Margo: Hi Oscar. Check out the Iris thread for America's Iraq updates.
re: The Daily Briefing 25/11/05
Mike Rann's recent announcement of intention to put the fate of SA's Upper House to the people could be related to the SA Liberal's problems. Remember to factor in the ground-breaking initiative of SA Labor to expand on-elected input into top level governance (the Rann "experiment"). Another space to watch, more so because John Button's views on Labor's dearth of ideas is again in the news today.
Mike Rann isn't afraid to talk about his anger, and that's a hopeful sign. Heard of anger in the Howard executive lately? No way - anger is anathema to control freaks, that is, the overlord uses his anger to control, but everyone else has to subsume theirs, and get on with the job. We've seen Costello's sulkiness, Downer's petulance, Nelson's impotent fury and plenty of reactionary automatism.

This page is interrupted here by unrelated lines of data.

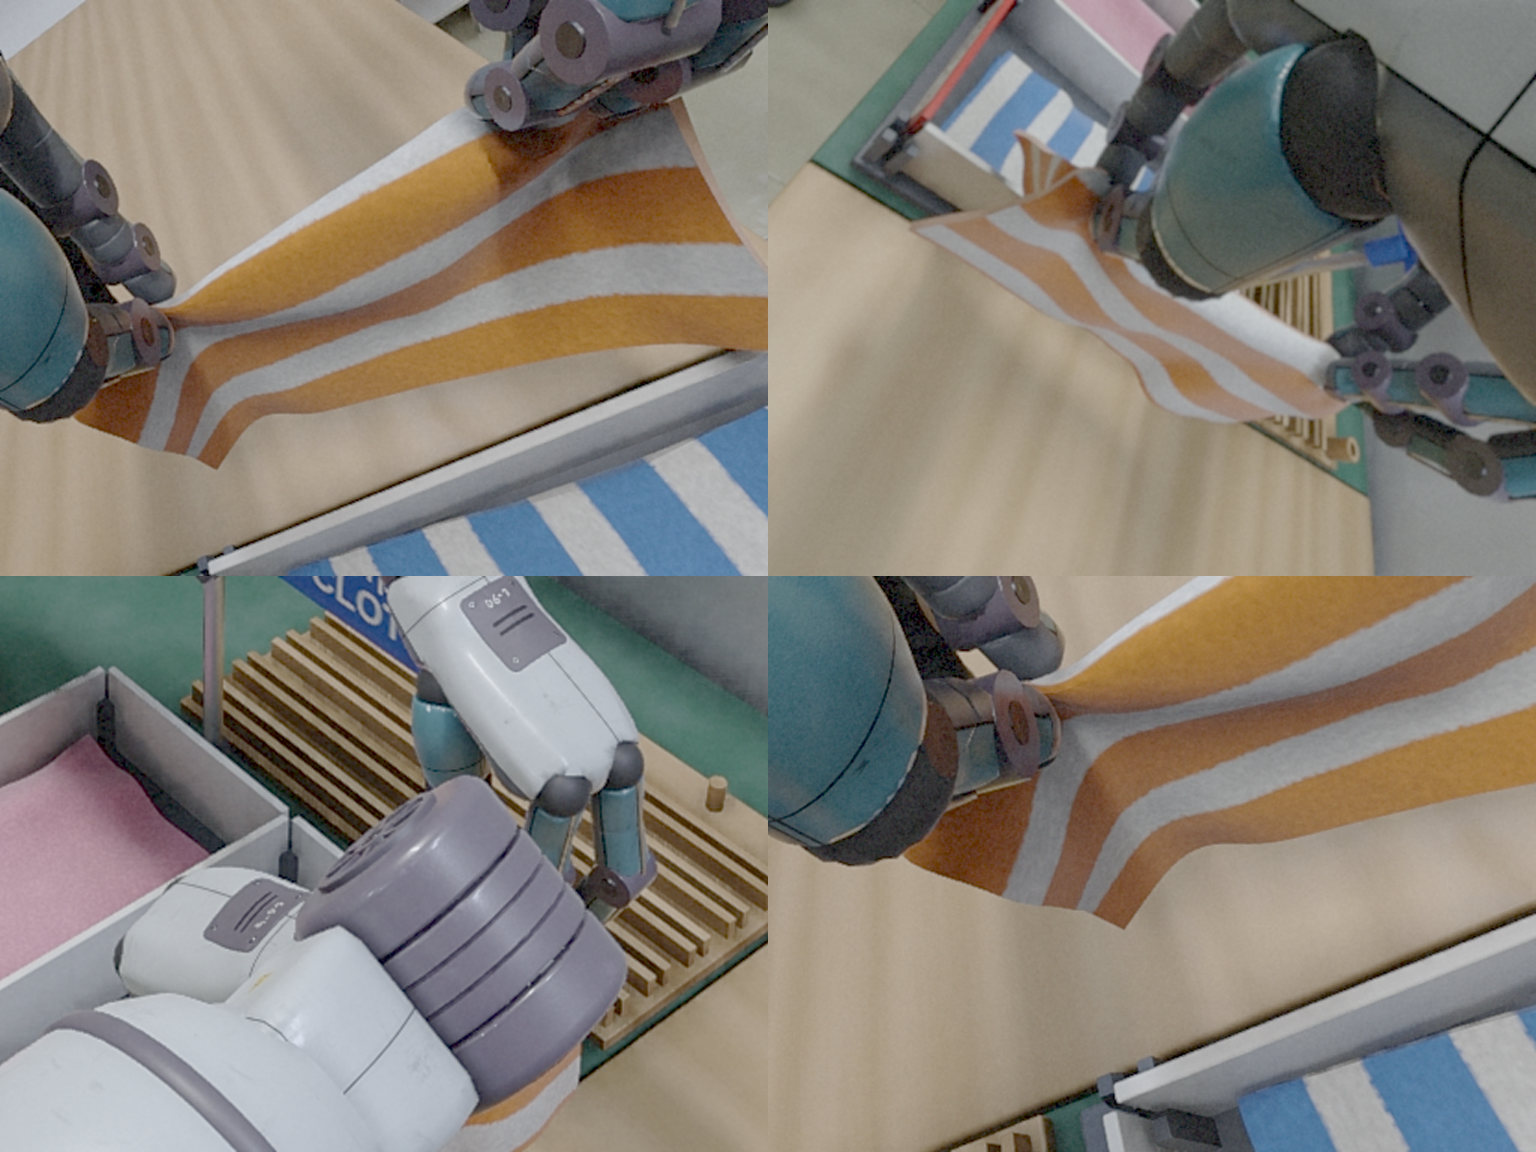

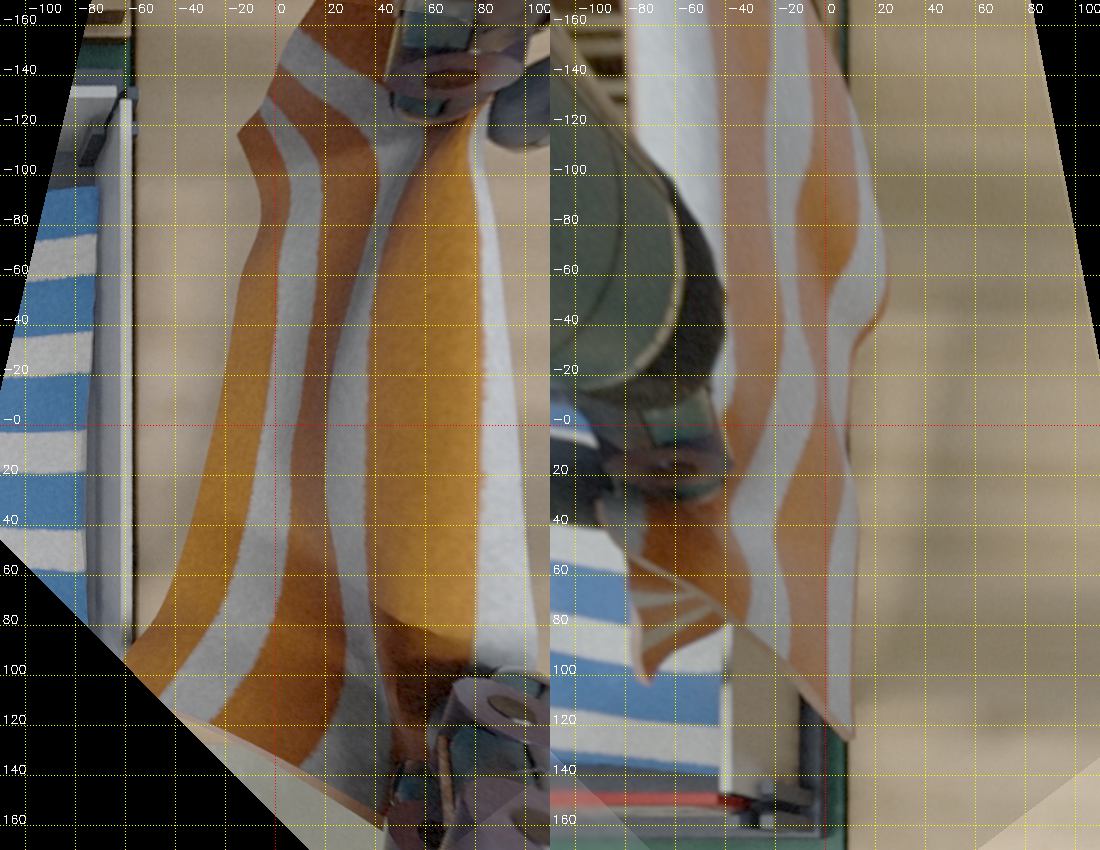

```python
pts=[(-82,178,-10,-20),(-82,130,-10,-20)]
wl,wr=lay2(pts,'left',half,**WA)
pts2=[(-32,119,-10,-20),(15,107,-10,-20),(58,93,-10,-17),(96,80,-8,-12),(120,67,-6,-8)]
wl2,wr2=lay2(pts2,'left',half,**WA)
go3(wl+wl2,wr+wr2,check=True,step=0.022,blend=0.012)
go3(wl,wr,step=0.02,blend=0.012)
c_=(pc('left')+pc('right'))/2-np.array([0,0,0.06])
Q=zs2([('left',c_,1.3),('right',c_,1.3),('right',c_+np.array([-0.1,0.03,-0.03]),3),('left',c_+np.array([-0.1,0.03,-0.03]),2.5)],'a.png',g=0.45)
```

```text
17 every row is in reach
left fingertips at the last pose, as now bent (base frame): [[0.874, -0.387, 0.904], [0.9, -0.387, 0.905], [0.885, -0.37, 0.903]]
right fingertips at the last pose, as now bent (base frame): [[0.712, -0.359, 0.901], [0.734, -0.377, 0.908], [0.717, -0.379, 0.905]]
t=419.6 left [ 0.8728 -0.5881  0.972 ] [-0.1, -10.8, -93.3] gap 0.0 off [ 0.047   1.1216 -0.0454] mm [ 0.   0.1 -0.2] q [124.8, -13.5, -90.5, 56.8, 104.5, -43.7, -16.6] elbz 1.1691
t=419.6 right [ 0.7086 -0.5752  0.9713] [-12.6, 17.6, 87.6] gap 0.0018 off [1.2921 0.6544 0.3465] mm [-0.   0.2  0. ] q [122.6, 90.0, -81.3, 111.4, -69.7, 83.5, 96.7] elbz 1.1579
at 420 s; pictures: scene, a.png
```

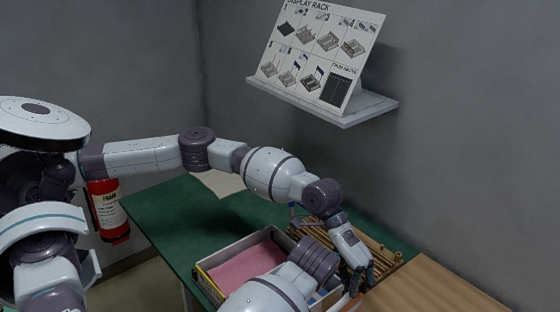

Which Liberal is going to put the flame of injustice to the slow-burning fuse of righteous anger, and wrench the sceptre from Howard's cold, dead hands? It's hard to believe Turnbull, the ultimate patrician, is a favourite.

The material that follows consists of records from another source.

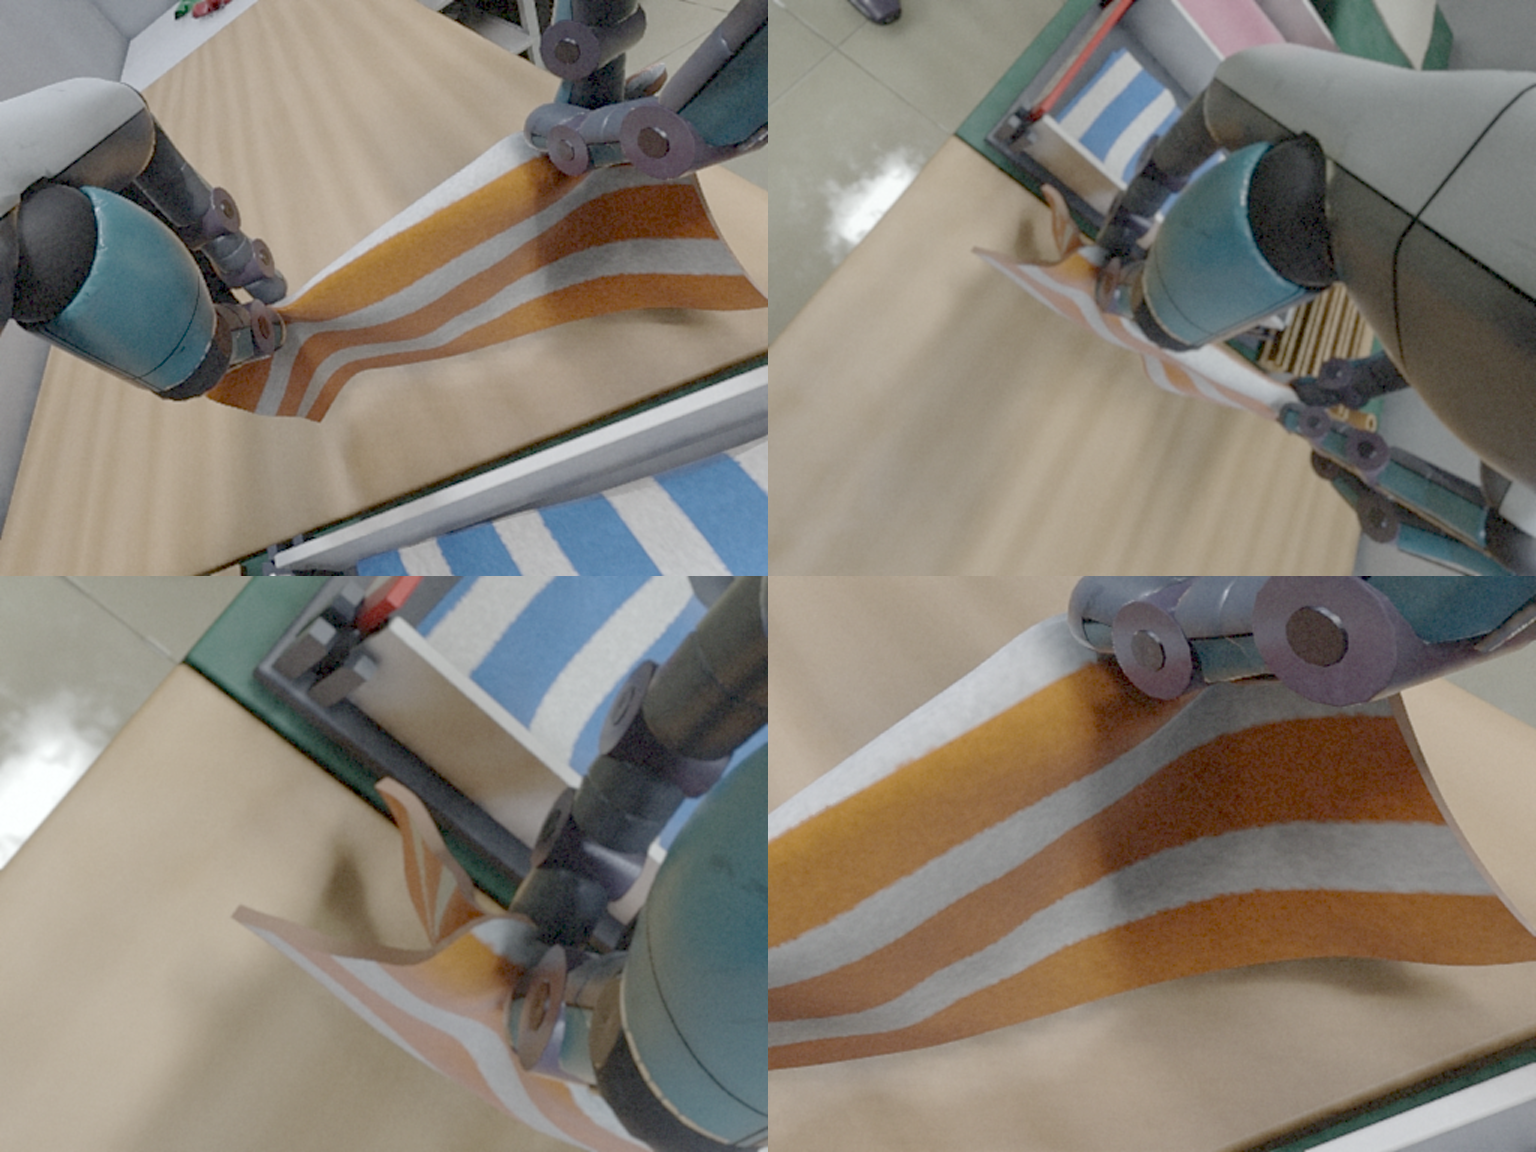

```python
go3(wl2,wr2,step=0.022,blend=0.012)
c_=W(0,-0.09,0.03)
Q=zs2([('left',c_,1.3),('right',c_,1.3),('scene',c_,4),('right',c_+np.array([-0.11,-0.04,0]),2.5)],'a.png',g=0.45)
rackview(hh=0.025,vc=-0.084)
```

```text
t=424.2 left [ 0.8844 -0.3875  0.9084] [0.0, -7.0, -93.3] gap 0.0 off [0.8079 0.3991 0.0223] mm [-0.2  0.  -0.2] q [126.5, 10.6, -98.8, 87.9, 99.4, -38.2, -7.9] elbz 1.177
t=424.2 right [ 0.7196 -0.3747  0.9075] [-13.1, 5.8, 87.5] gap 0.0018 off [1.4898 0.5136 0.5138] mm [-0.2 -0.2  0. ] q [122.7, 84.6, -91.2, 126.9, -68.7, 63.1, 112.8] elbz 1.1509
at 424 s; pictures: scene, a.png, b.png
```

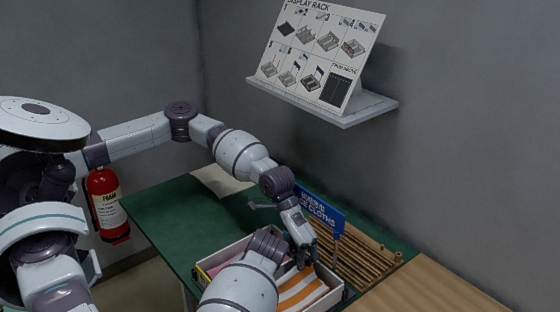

I'll tip the person who is engaged with the forces of renewal in the US, whoever that is. There is so much at stake in the US, unlike Australia, to recover from the consequences of the Iraq debacle. There was a report on ABC radio recently that the Democrats are having no trouble recruiting ex-military types for the 2006 Congress. Their own battle, of viable social democracy versus rank greed, will yield methods that will surely apply in Australia. A whole bundle of new lessons, coming out of the new ways of communication.